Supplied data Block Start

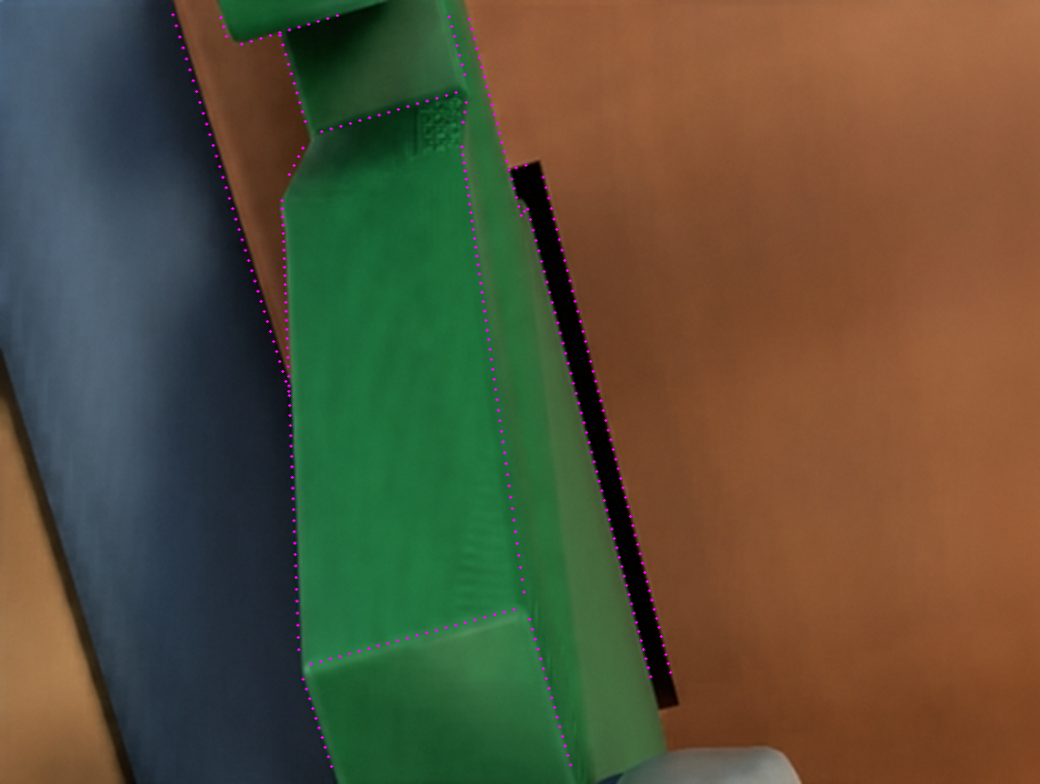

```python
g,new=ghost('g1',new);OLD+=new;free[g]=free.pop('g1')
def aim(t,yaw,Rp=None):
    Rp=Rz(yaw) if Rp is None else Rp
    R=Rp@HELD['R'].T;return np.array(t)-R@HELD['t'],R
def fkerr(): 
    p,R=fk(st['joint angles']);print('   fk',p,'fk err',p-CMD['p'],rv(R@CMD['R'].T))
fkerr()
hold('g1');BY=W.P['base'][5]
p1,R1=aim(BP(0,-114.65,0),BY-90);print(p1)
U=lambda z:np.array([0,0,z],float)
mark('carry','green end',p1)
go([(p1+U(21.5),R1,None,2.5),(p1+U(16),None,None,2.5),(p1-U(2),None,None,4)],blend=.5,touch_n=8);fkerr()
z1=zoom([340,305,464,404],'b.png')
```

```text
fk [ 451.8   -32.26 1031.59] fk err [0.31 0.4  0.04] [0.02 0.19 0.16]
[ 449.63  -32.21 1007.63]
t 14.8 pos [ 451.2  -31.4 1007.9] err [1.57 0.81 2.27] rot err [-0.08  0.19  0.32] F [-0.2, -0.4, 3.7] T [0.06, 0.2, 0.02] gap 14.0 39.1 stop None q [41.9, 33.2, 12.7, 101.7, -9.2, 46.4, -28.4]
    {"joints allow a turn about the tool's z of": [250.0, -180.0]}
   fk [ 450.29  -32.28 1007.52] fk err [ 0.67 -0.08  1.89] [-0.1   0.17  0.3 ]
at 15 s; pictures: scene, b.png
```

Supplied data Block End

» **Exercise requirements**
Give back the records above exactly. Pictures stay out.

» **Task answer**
```python
g,new=ghost('g1',new);OLD+=new;free[g]=free.pop('g1')
def aim(t,yaw,Rp=None):
    Rp=Rz(yaw) if Rp is None else Rp
    R=Rp@HELD['R'].T;return np.array(t)-R@HELD['t'],R
def fkerr(): 
    p,R=fk(st['joint angles']);print('   fk',p,'fk err',p-CMD['p'],rv(R@CMD['R'].T))
fkerr()
hold('g1');BY=W.P['base'][5]
p1,R1=aim(BP(0,-114.65,0),BY-90);print(p1)
U=lambda z:np.array([0,0,z],float)
mark('carry','green end',p1)
go([(p1+U(21.5),R1,None,2.5),(p1+U(16),None,None,2.5),(p1-U(2),None,None,4)],blend=.5,touch_n=8);fkerr()
z1=zoom([340,305,464,404],'b.png')
```

```text
fk [ 451.8   -32.26 1031.59] fk err [0.31 0.4  0.04] [0.02 0.19 0.16]
[ 449.63  -32.21 1007.63]
t 14.8 pos [ 451.2  -31.4 1007.9] err [1.57 0.81 2.27] rot err [-0.08  0.19  0.32] F [-0.2, -0.4, 3.7] T [0.06, 0.2, 0.02] gap 14.0 39.1 stop None q [41.9, 33.2, 12.7, 101.7, -9.2, 46.4, -28.4]
    {"joints allow a turn about the tool's z of": [250.0, -180.0]}
   fk [ 450.29  -32.28 1007.52] fk err [ 0.67 -0.08  1.89] [-0.1   0.17  0.3 ]
at 15 s; pictures: scene, b.png
```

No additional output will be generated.